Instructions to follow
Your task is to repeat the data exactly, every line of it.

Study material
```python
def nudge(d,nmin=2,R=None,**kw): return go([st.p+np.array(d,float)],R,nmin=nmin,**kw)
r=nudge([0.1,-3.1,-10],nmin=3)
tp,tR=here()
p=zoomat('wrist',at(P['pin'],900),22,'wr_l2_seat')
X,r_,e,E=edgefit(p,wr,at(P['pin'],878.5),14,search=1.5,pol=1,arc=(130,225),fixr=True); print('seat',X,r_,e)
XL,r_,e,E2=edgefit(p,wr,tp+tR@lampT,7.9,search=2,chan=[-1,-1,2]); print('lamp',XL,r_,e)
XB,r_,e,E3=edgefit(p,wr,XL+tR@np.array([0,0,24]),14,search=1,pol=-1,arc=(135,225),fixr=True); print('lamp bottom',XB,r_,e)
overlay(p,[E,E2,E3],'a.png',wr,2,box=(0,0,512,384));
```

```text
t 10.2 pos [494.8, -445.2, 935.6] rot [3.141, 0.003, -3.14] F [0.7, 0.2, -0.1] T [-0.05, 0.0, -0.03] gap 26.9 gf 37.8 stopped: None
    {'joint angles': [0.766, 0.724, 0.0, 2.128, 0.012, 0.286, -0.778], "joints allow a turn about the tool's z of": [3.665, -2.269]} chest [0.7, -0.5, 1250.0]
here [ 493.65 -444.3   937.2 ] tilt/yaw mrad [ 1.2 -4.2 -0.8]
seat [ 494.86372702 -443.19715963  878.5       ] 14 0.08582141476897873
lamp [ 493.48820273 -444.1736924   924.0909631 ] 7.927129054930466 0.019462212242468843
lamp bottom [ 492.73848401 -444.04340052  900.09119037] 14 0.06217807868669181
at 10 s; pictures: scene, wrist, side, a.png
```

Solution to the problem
```python
def nudge(d,nmin=2,R=None,**kw): return go([st.p+np.array(d,float)],R,nmin=nmin,**kw)
r=nudge([0.1,-3.1,-10],nmin=3)
tp,tR=here()
p=zoomat('wrist',at(P['pin'],900),22,'wr_l2_seat')
X,r_,e,E=edgefit(p,wr,at(P['pin'],878.5),14,search=1.5,pol=1,arc=(130,225),fixr=True); print('seat',X,r_,e)
XL,r_,e,E2=edgefit(p,wr,tp+tR@lampT,7.9,search=2,chan=[-1,-1,2]); print('lamp',XL,r_,e)
XB,r_,e,E3=edgefit(p,wr,XL+tR@np.array([0,0,24]),14,search=1,pol=-1,arc=(135,225),fixr=True); print('lamp bottom',XB,r_,e)
overlay(p,[E,E2,E3],'a.png',wr,2,box=(0,0,512,384));
```

```text
t 10.2 pos [494.8, -445.2, 935.6] rot [3.141, 0.003, -3.14] F [0.7, 0.2, -0.1] T [-0.05, 0.0, -0.03] gap 26.9 gf 37.8 stopped: None
    {'joint angles': [0.766, 0.724, 0.0, 2.128, 0.012, 0.286, -0.778], "joints allow a turn about the tool's z of": [3.665, -2.269]} chest [0.7, -0.5, 1250.0]
here [ 493.65 -444.3   937.2 ] tilt/yaw mrad [ 1.2 -4.2 -0.8]
seat [ 494.86372702 -443.19715963  878.5       ] 14 0.08582141476897873
lamp [ 493.48820273 -444.1736924   924.0909631 ] 7.927129054930466 0.019462212242468843
lamp bottom [ 492.73848401 -444.04340052  900.09119037] 14 0.06217807868669181
at 10 s; pictures: scene, wrist, side, a.png
```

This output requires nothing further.